Лузгин, побагровев, вдруг крикнул:
— Хотите честно?
— Конечно, — сказал я.
— Так вот, честно: вы написали посредственный очерк. И я удивляюсь вашим претензиям.
— Что ж, возможно, — сказал я, сразу сбившись с тона. Удар был под ложечку. Я тоже подозревал, что очерк вышел посредственный. — Но, по-моему, не хуже других…
— Это не аргумент! Что за критерий: не хуже других?
— Но почему же вы говорили, что очерк удался?
— Не передергивайте! Я не говорил этого! Я говорил об отдельных удачах и о крупных недостатках: например, вы без конца «якаете». Вообще, не надо было вам размахиваться на путевой очерк. Для путевых очерков редакция собирается послать на трассу другого человека, это надо делать основательно, а не так, кавалерийским наскоком, галопом по европам…
Внезапно я почувствовал, что выгляжу глупо.
— Ну хорошо, — пробормотал я. — Тогда надо было сказать это прямо. И вовремя…
Я сел. В самом деле, я выглядел глупо. Тут начался спор насчет очерка. Ребята защищали его. Снова выступил Борис, потом Критский, потом что-то мямлил в мою защиту Саша, потом зав промышленным отделом Сургакин сказал, что очерк надо было давать две недели назад, а сейчас поздно, потом Жорка Туманян произнес гимн в мою честь: он сказал, что я совершил подвиг, за четыре дня сделать «подвал» по каналу, и меня надо приветствовать и величать как героя, а не мотать мне нервы. И добавил, что Лузгин занимается удушением инициативы. Тот взорвался: «Вы не имеете права! Это политическое обвинение!» Тогда Жорка сказал: «Артем Иванович, я знаю, почему вы маринуете очерк Корышева. Хотите скажу? Потому что этот очерк противоречит статье Хорева, которую вы продвигали!» Лузгин крикнул: «Это неправда!» Жорка стал говорить о статье Хорева, но Лузгин в своей «манере глухого», то есть не слушая оппонента, а говоря сам, продолжал кричать о моем очерке: «Это неправда! Были совершенно другие основания задержать очерк Корышева!» Критский спросил: какие же основания? Лузгин, разумеется, ничего не мог сказать, он только твердил туманно: «Были, были основания!»

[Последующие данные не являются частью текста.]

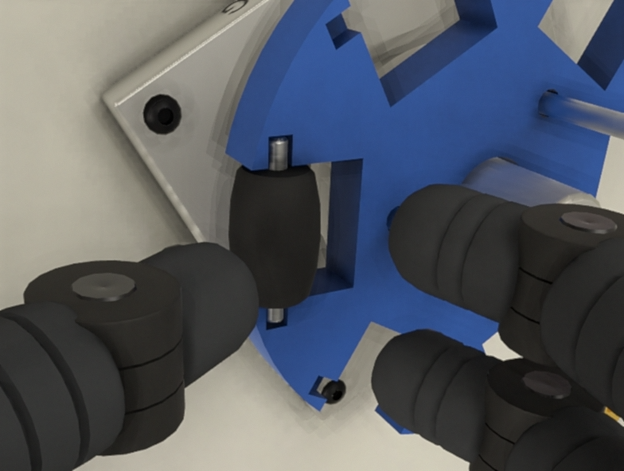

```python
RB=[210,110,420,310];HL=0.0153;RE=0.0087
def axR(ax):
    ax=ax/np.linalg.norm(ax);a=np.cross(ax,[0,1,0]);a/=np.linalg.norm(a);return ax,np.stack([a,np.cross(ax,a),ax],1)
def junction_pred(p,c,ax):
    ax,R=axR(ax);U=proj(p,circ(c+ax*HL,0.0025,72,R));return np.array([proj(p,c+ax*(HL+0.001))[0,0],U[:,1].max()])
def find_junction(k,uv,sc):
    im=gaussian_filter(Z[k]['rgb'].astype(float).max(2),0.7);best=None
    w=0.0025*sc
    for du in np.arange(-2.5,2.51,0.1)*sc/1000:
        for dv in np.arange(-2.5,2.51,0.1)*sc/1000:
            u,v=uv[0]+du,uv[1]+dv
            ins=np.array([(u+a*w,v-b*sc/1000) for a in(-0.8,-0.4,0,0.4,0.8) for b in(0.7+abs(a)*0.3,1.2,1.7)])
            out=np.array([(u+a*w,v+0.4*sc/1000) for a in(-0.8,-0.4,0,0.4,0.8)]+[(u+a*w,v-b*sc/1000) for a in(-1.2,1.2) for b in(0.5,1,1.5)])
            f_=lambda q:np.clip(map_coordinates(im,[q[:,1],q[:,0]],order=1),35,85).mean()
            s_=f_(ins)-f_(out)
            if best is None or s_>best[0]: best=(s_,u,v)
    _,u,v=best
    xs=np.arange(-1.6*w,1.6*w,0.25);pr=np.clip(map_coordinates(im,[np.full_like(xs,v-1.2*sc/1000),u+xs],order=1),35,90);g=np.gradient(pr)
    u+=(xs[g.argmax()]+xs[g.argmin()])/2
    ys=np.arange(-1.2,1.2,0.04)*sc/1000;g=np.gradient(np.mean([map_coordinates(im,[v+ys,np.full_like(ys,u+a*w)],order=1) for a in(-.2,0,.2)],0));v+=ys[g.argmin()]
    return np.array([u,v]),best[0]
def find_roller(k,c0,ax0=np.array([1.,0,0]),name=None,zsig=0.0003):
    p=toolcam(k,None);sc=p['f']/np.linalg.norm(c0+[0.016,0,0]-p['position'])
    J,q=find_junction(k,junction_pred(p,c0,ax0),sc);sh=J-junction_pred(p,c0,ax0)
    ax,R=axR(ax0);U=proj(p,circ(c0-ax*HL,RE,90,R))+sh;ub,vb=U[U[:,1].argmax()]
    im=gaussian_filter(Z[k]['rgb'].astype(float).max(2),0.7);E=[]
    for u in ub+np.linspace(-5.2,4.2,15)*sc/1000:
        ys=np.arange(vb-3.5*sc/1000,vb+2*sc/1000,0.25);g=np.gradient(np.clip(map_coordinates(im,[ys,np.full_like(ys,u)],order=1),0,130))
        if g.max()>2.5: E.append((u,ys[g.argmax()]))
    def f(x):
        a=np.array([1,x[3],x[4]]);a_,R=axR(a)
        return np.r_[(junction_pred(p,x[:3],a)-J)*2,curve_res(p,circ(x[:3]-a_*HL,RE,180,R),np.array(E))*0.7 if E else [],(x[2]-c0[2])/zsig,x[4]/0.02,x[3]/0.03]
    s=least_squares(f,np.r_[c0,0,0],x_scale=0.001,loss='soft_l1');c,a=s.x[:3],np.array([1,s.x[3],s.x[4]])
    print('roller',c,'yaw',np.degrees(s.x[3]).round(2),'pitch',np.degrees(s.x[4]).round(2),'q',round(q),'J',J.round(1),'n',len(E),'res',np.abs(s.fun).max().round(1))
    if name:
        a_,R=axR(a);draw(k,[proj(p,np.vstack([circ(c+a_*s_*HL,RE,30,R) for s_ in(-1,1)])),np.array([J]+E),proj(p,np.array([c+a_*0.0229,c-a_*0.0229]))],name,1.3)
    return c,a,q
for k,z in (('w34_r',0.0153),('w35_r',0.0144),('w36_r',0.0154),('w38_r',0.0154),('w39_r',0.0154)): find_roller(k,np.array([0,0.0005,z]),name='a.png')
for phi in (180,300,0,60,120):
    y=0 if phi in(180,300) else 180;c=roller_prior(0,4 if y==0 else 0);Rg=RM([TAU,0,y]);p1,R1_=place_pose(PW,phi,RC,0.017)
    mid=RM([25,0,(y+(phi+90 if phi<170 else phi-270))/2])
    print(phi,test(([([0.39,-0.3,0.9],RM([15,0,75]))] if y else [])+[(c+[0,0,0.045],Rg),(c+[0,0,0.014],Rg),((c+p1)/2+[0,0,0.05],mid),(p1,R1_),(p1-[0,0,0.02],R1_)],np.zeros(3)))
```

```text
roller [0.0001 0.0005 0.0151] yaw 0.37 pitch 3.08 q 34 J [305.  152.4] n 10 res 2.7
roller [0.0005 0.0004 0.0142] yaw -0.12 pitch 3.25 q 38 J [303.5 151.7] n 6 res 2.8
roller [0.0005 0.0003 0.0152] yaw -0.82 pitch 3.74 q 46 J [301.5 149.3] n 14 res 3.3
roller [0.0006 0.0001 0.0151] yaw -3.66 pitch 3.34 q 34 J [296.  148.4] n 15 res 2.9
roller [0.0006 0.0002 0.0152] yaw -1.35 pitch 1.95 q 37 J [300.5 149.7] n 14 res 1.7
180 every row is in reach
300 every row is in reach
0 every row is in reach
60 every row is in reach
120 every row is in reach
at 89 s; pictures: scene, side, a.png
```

И тут «литературный комбайн» вдруг встал, побледнев, как Иван Каляев перед метанием бомбы, и произнес речь. Даже Диомидов смотрел на него с изумлением. Критский сказал: довольно! Времена мистики кончились! Если Артем Иванович все еще живет воспоминаниями, то пора его разбудить. Какие таинственные силы зажимают очерк Корышева? Какие таинственные силы тормозят рецензию на книгу Махтума Максумова, написанную полтора месяца назад? Какие таинственные силы сняли мой фельетон об одном ответственном товарище из Чарджоуской области, — вы знаете, о чем речь? Какие таинственные силы всучили нам путаную, неправильную статью Хорева, после которой мы до сих пор не можем расхлебаться с неприятностями? Никаких сил нет! Есть инерция. Есть старые знакомства, есть старые привычки работать по-старому: ни с кем не советуясь, ничего не объясняя, самочинно, то есть антидемократически.